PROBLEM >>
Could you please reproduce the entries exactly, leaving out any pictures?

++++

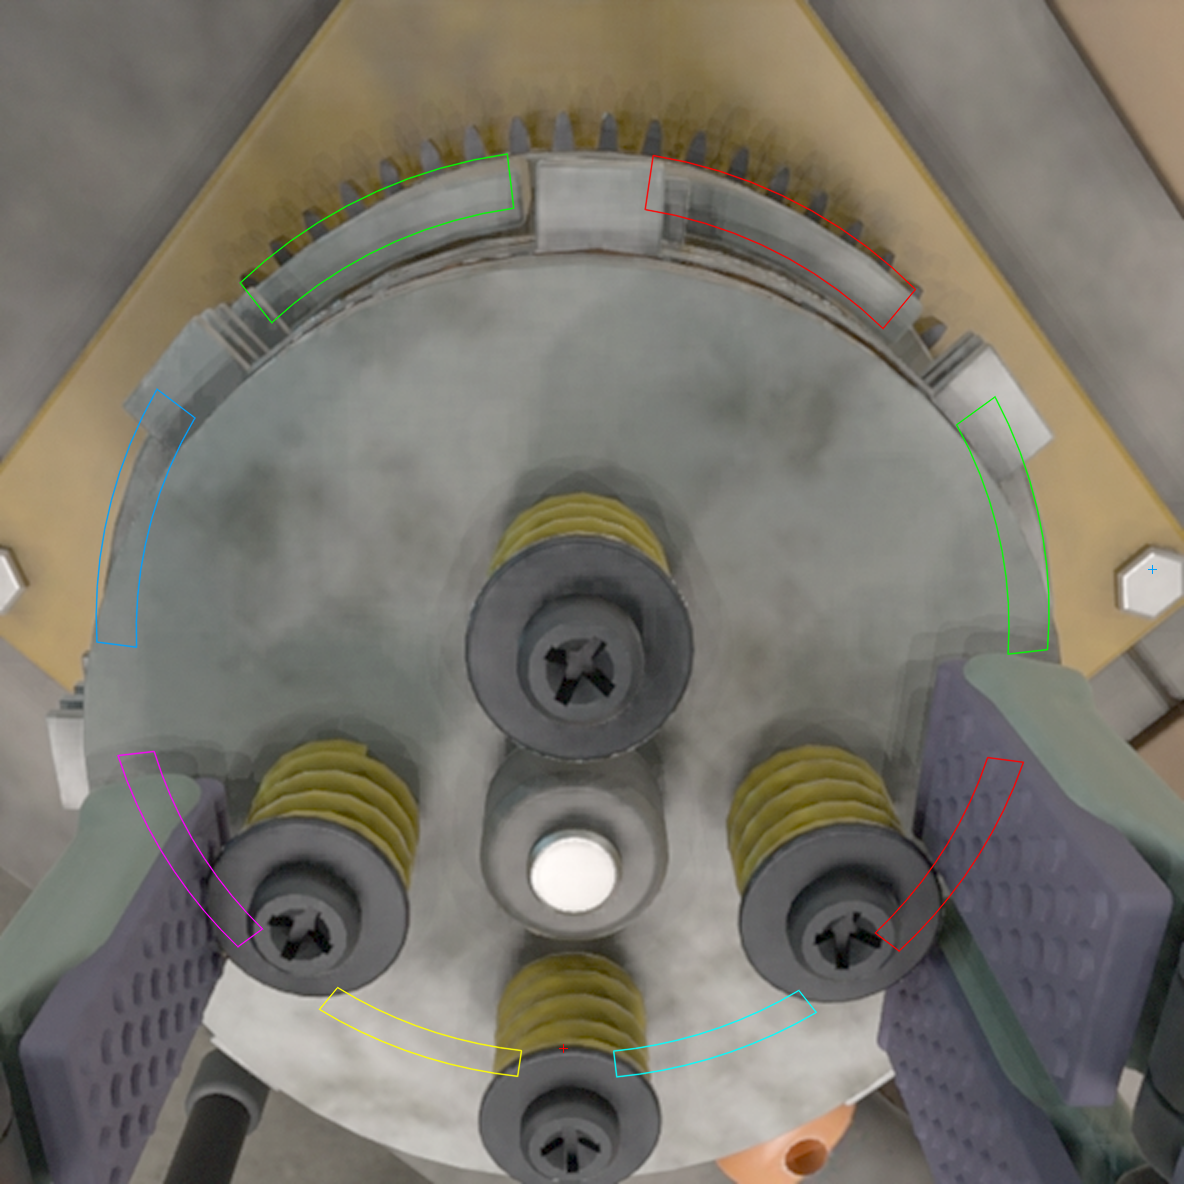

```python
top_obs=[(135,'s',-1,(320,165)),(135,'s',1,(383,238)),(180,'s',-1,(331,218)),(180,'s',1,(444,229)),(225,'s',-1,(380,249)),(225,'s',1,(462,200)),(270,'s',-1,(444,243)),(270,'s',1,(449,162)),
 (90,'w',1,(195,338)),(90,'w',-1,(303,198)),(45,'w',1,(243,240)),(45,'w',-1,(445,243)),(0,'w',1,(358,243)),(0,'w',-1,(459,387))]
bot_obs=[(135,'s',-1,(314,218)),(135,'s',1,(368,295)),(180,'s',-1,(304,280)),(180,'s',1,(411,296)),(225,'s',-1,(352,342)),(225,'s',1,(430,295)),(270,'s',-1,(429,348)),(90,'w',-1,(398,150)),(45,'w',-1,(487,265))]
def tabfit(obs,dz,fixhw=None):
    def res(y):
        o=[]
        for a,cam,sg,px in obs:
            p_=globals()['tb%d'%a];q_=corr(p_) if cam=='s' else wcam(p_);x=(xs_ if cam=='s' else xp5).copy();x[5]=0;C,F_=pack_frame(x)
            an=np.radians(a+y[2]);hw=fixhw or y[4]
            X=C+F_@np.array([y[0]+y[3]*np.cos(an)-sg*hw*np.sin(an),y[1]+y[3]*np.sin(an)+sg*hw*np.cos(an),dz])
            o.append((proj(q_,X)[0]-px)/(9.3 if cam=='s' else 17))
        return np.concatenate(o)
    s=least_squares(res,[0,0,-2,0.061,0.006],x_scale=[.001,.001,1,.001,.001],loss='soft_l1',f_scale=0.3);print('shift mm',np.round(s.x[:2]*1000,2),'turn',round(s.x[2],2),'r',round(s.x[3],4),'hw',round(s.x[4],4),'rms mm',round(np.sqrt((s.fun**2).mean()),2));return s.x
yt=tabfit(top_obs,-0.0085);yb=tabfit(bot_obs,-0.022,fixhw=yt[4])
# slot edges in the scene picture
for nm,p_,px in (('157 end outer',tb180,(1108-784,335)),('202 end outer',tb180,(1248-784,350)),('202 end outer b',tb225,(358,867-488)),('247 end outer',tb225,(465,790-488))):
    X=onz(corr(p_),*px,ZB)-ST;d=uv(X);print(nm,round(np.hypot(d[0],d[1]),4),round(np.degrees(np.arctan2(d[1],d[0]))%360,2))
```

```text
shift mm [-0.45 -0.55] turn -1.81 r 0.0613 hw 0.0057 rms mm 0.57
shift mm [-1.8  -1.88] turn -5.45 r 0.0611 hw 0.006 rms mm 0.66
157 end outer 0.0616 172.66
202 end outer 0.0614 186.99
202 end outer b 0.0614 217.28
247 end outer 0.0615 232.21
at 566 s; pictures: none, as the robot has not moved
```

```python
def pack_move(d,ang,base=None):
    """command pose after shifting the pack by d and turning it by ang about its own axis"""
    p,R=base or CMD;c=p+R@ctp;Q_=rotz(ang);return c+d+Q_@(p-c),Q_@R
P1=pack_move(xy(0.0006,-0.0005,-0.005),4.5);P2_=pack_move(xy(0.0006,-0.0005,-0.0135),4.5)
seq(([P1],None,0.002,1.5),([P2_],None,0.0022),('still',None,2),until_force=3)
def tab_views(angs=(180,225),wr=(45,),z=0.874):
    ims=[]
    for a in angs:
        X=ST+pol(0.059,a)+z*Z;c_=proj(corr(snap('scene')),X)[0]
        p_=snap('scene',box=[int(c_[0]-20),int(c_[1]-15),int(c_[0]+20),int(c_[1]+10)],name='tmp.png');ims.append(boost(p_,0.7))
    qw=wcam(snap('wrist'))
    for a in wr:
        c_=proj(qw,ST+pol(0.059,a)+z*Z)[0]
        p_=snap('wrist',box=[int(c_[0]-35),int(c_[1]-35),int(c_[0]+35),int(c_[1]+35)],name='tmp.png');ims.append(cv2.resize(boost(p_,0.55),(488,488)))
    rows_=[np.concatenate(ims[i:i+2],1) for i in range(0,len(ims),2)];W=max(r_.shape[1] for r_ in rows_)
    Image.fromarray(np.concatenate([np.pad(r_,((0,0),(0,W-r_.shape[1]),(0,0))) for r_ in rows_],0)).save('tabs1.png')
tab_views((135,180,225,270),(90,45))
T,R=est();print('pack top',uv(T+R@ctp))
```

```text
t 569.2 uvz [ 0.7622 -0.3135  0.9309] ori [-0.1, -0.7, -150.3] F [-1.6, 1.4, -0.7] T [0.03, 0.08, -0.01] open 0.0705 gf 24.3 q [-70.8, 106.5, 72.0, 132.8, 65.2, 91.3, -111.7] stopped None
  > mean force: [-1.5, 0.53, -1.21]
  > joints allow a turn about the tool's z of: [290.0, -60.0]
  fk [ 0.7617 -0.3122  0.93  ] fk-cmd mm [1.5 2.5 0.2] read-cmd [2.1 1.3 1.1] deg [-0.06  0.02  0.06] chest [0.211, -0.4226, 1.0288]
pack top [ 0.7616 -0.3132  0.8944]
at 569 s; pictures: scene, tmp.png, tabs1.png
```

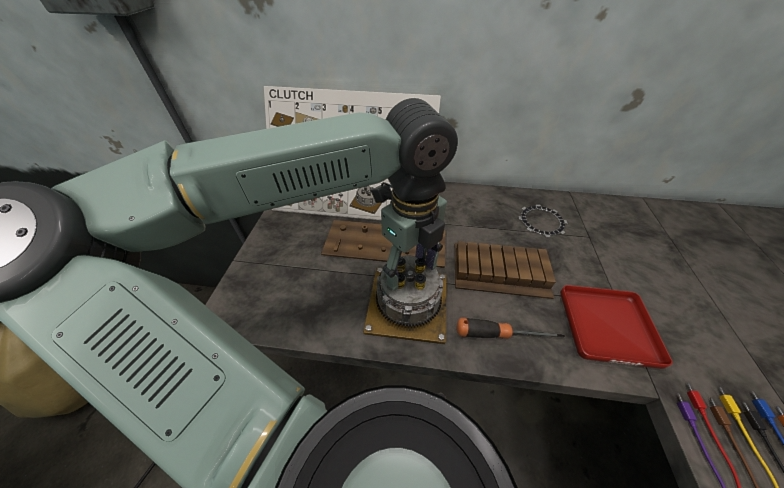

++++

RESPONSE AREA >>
```python
top_obs=[(135,'s',-1,(320,165)),(135,'s',1,(383,238)),(180,'s',-1,(331,218)),(180,'s',1,(444,229)),(225,'s',-1,(380,249)),(225,'s',1,(462,200)),(270,'s',-1,(444,243)),(270,'s',1,(449,162)),
 (90,'w',1,(195,338)),(90,'w',-1,(303,198)),(45,'w',1,(243,240)),(45,'w',-1,(445,243)),(0,'w',1,(358,243)),(0,'w',-1,(459,387))]
bot_obs=[(135,'s',-1,(314,218)),(135,'s',1,(368,295)),(180,'s',-1,(304,280)),(180,'s',1,(411,296)),(225,'s',-1,(352,342)),(225,'s',1,(430,295)),(270,'s',-1,(429,348)),(90,'w',-1,(398,150)),(45,'w',-1,(487,265))]
def tabfit(obs,dz,fixhw=None):
    def res(y):
        o=[]
        for a,cam,sg,px in obs:
            p_=globals()['tb%d'%a];q_=corr(p_) if cam=='s' else wcam(p_);x=(xs_ if cam=='s' else xp5).copy();x[5]=0;C,F_=pack_frame(x)
            an=np.radians(a+y[2]);hw=fixhw or y[4]
            X=C+F_@np.array([y[0]+y[3]*np.cos(an)-sg*hw*np.sin(an),y[1]+y[3]*np.sin(an)+sg*hw*np.cos(an),dz])
            o.append((proj(q_,X)[0]-px)/(9.3 if cam=='s' else 17))
        return np.concatenate(o)
    s=least_squares(res,[0,0,-2,0.061,0.006],x_scale=[.001,.001,1,.001,.001],loss='soft_l1',f_scale=0.3);print('shift mm',np.round(s.x[:2]*1000,2),'turn',round(s.x[2],2),'r',round(s.x[3],4),'hw',round(s.x[4],4),'rms mm',round(np.sqrt((s.fun**2).mean()),2));return s.x
yt=tabfit(top_obs,-0.0085);yb=tabfit(bot_obs,-0.022,fixhw=yt[4])
# slot edges in the scene picture
for nm,p_,px in (('157 end outer',tb180,(1108-784,335)),('202 end outer',tb180,(1248-784,350)),('202 end outer b',tb225,(358,867-488)),('247 end outer',tb225,(465,790-488))):
    X=onz(corr(p_),*px,ZB)-ST;d=uv(X);print(nm,round(np.hypot(d[0],d[1]),4),round(np.degrees(np.arctan2(d[1],d[0]))%360,2))
```

```text
shift mm [-0.45 -0.55] turn -1.81 r 0.0613 hw 0.0057 rms mm 0.57
shift mm [-1.8  -1.88] turn -5.45 r 0.0611 hw 0.006 rms mm 0.66
157 end outer 0.0616 172.66
202 end outer 0.0614 186.99
202 end outer b 0.0614 217.28
247 end outer 0.0615 232.21
at 566 s; pictures: none, as the robot has not moved
```

```python
def pack_move(d,ang,base=None):
    """command pose after shifting the pack by d and turning it by ang about its own axis"""
    p,R=base or CMD;c=p+R@ctp;Q_=rotz(ang);return c+d+Q_@(p-c),Q_@R
P1=pack_move(xy(0.0006,-0.0005,-0.005),4.5);P2_=pack_move(xy(0.0006,-0.0005,-0.0135),4.5)
seq(([P1],None,0.002,1.5),([P2_],None,0.0022),('still',None,2),until_force=3)
def tab_views(angs=(180,225),wr=(45,),z=0.874):
    ims=[]
    for a in angs:
        X=ST+pol(0.059,a)+z*Z;c_=proj(corr(snap('scene')),X)[0]
        p_=snap('scene',box=[int(c_[0]-20),int(c_[1]-15),int(c_[0]+20),int(c_[1]+10)],name='tmp.png');ims.append(boost(p_,0.7))
    qw=wcam(snap('wrist'))
    for a in wr:
        c_=proj(qw,ST+pol(0.059,a)+z*Z)[0]
        p_=snap('wrist',box=[int(c_[0]-35),int(c_[1]-35),int(c_[0]+35),int(c_[1]+35)],name='tmp.png');ims.append(cv2.resize(boost(p_,0.55),(488,488)))
    rows_=[np.concatenate(ims[i:i+2],1) for i in range(0,len(ims),2)];W=max(r_.shape[1] for r_ in rows_)
    Image.fromarray(np.concatenate([np.pad(r_,((0,0),(0,W-r_.shape[1]),(0,0))) for r_ in rows_],0)).save('tabs1.png')
tab_views((135,180,225,270),(90,45))
T,R=est();print('pack top',uv(T+R@ctp))
```

```text
t 569.2 uvz [ 0.7622 -0.3135  0.9309] ori [-0.1, -0.7, -150.3] F [-1.6, 1.4, -0.7] T [0.03, 0.08, -0.01] open 0.0705 gf 24.3 q [-70.8, 106.5, 72.0, 132.8, 65.2, 91.3, -111.7] stopped None
  > mean force: [-1.5, 0.53, -1.21]
  > joints allow a turn about the tool's z of: [290.0, -60.0]
  fk [ 0.7617 -0.3122  0.93  ] fk-cmd mm [1.5 2.5 0.2] read-cmd [2.1 1.3 1.1] deg [-0.06  0.02  0.06] chest [0.211, -0.4226, 1.0288]
pack top [ 0.7616 -0.3132  0.8944]
at 569 s; pictures: scene, tmp.png, tabs1.png
```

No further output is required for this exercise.